Cuando los procesos de autenticación son deficientes, los hackers pueden comprometer cuentas, lo que resulta en fugas de datos, instalación de malware y violación de regulaciones de privacidad. Por lo tanto, es esencial encontrar un equilibrio entre seguridad y facilidad de uso.
En este artículo, hablaremos sobre cómo en los últimos años, la tecnología de autenticación sin contraseña ha ganado protagonismo. Abordaremos algunas alternativas que son más seguras que la autenticación tradicional basada en nombre de usuario y contraseña.

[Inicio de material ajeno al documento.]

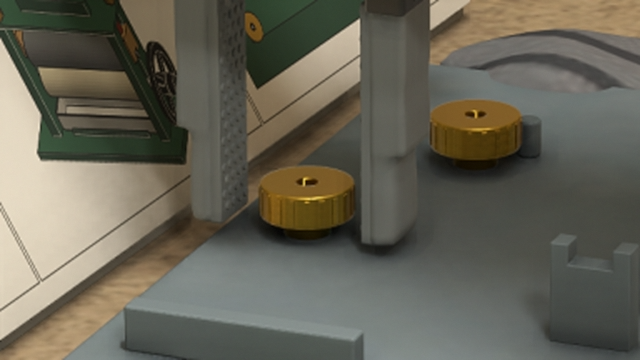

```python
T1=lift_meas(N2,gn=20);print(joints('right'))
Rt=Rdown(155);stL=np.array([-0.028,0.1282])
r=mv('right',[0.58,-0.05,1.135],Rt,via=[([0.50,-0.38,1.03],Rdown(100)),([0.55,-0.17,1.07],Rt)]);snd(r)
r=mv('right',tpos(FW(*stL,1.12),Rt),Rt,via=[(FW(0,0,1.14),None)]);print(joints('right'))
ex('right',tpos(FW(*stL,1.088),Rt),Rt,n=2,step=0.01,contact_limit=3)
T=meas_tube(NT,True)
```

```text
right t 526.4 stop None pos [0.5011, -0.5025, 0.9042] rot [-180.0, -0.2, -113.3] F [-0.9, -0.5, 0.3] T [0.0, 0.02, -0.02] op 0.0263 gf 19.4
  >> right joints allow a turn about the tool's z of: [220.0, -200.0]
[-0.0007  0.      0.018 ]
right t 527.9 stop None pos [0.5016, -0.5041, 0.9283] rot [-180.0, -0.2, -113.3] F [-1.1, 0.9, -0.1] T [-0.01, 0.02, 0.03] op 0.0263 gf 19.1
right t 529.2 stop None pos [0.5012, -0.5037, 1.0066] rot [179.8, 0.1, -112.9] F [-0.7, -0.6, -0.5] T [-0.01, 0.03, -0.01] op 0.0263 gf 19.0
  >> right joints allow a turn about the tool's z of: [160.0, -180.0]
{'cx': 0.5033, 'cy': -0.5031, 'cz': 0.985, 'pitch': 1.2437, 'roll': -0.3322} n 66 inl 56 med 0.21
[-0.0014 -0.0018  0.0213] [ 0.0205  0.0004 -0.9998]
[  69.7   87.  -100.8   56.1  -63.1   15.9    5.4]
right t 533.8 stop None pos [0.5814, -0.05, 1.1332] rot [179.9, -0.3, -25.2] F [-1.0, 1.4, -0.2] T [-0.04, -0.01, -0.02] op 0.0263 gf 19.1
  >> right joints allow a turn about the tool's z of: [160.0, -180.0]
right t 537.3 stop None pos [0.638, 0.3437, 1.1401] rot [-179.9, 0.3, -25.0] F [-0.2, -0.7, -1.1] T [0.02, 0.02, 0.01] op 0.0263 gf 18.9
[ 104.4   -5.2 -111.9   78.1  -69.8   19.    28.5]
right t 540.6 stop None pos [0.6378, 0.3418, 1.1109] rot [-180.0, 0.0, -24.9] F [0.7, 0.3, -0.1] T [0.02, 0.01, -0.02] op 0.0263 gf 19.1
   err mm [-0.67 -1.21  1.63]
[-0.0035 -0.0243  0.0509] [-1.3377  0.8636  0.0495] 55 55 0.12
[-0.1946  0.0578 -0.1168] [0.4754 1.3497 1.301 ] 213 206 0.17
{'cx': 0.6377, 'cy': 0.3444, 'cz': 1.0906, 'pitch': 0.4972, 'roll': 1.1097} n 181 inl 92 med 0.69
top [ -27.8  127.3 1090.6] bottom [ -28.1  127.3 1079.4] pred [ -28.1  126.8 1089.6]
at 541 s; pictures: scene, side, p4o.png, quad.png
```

La autenticación sin contraseña, también conocida como passwordless, permite el acceso a servicios sin necesidad de ingresar contraseñas. Utiliza métodos alternativos para verificar la identidad del usuario, como la biometría (huellas dactilares o reconocimiento facial), la autenticación multifactor (MFA), claves de acceso y certificados digitales. La principal ventaja de la autenticación sin contraseña es la comodidad para los usuarios, ya que elimina la necesidad de recordar contraseñas complejas. Sin embargo, su implementación requiere una infraestructura adecuada y debe realizarse correctamente para evitar riesgos de seguridad.